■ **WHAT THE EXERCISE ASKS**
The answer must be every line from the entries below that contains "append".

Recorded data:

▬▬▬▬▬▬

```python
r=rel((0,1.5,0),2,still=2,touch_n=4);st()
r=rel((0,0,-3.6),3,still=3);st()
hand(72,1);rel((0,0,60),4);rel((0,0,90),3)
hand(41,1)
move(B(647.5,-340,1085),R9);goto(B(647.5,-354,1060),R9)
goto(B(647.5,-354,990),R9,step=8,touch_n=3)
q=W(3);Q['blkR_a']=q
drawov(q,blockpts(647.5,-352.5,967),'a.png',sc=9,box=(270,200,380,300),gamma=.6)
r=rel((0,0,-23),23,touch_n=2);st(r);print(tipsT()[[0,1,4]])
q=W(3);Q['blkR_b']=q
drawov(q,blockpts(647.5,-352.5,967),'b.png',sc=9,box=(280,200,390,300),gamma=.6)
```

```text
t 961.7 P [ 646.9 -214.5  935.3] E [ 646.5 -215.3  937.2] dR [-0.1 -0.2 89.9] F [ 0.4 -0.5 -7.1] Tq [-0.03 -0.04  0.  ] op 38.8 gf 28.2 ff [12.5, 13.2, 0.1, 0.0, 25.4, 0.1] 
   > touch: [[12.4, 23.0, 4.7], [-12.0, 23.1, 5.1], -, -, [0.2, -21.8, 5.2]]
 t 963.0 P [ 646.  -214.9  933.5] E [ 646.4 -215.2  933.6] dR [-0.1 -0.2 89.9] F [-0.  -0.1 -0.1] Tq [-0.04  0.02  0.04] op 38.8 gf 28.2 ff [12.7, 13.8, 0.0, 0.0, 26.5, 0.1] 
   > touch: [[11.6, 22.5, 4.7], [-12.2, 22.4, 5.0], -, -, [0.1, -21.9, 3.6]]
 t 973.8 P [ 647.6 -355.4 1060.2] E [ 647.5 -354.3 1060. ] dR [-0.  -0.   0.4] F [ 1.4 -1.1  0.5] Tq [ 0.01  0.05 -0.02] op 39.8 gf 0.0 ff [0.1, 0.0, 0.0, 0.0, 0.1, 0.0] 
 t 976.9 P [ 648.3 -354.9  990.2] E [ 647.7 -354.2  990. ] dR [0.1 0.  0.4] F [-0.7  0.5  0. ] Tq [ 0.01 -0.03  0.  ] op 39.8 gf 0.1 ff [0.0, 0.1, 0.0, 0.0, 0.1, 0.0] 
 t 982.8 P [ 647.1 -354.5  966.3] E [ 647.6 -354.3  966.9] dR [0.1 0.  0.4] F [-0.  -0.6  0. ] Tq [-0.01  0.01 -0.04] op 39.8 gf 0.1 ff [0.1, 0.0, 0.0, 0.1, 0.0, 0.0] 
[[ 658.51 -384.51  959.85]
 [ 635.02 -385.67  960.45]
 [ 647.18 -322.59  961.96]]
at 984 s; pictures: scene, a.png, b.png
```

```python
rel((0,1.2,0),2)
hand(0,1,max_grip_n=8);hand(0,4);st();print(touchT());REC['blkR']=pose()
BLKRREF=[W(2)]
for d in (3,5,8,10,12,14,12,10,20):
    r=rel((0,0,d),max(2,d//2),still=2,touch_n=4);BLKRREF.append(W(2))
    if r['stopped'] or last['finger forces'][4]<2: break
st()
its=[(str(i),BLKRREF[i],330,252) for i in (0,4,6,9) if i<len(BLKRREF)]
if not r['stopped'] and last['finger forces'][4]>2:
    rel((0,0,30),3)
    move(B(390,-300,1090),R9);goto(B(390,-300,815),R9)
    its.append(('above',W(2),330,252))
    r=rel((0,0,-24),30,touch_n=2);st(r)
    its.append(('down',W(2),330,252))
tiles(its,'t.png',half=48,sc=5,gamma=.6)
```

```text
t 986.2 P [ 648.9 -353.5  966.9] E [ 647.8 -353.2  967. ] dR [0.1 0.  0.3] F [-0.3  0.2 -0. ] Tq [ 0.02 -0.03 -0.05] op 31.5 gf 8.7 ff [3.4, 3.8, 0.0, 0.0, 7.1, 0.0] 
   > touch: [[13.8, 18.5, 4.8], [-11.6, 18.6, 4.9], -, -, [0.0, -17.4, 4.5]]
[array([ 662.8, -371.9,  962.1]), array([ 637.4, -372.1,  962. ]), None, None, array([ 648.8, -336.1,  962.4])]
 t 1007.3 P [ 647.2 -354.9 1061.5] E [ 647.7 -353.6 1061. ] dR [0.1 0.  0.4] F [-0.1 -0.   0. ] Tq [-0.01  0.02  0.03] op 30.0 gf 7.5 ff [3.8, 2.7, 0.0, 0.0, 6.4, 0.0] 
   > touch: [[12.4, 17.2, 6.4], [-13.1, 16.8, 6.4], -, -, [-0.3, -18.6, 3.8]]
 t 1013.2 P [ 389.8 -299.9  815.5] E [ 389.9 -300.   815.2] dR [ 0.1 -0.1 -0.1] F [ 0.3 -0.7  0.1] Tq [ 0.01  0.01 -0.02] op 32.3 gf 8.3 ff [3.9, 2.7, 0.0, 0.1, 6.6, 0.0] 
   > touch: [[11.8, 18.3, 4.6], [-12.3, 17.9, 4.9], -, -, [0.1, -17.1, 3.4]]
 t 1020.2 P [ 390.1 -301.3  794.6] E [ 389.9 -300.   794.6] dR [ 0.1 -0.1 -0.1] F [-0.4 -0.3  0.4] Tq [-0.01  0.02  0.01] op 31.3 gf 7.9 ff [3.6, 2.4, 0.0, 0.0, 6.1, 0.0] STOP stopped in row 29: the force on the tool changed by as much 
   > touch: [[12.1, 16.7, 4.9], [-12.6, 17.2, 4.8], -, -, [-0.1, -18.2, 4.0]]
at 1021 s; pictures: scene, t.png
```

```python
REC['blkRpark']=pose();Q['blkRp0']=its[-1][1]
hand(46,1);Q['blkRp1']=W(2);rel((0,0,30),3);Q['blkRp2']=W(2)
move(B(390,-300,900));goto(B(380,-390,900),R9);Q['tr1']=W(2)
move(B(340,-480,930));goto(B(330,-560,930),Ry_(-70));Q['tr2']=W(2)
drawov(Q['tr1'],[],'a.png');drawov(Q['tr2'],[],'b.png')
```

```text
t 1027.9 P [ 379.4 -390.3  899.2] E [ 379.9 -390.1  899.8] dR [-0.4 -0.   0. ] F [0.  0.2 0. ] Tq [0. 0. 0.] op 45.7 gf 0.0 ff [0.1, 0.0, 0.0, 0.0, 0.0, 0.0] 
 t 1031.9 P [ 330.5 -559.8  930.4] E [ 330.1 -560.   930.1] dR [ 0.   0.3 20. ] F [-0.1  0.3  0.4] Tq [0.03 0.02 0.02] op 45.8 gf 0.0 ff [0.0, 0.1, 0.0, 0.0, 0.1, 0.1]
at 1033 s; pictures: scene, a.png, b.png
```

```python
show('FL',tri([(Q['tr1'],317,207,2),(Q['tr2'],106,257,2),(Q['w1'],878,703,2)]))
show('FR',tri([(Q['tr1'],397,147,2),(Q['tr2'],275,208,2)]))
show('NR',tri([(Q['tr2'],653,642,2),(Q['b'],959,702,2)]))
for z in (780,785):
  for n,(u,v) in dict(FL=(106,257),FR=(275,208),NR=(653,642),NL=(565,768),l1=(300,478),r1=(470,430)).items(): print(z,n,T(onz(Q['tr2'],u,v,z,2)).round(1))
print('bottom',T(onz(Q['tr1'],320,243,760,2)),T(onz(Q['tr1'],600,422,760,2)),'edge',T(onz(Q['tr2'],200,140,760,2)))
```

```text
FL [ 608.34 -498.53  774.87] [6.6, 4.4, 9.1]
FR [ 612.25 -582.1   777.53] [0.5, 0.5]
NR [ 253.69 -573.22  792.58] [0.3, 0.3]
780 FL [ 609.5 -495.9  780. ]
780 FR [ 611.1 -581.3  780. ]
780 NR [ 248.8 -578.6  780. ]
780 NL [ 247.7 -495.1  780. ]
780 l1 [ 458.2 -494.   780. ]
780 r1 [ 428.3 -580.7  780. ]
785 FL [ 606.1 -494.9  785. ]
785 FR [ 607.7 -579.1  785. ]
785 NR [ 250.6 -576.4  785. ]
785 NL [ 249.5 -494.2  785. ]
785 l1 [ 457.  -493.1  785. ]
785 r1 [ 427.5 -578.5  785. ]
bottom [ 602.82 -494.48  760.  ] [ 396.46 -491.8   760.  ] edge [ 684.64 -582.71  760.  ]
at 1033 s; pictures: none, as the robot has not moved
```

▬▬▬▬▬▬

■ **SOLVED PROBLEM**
    r=rel((0,0,d),max(2,d//2),still=2,touch_n=4);BLKRREF.append(W(2))
    its.append(('above',W(2),330,252))
    its.append(('down',W(2),330,252))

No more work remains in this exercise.